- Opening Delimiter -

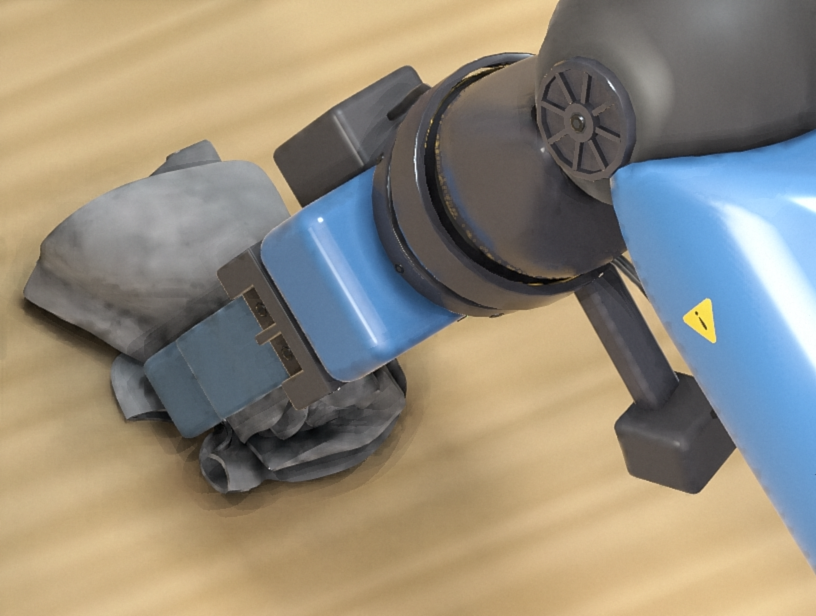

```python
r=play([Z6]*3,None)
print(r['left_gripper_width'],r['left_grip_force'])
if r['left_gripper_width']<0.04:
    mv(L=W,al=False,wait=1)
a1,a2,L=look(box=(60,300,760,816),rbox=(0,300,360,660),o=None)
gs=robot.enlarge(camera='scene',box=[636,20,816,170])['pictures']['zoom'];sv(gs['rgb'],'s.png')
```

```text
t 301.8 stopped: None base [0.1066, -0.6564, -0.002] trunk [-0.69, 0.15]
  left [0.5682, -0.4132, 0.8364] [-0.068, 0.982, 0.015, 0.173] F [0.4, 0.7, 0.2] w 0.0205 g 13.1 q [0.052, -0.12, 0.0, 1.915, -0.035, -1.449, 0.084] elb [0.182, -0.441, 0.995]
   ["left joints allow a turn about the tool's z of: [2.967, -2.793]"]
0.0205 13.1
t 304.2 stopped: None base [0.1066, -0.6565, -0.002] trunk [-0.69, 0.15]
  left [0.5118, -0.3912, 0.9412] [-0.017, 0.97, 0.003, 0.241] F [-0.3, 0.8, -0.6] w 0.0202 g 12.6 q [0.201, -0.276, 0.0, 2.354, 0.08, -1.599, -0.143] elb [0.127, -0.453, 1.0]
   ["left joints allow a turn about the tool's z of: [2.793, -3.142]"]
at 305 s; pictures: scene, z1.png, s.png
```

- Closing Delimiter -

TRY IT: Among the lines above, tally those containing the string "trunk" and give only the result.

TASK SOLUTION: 2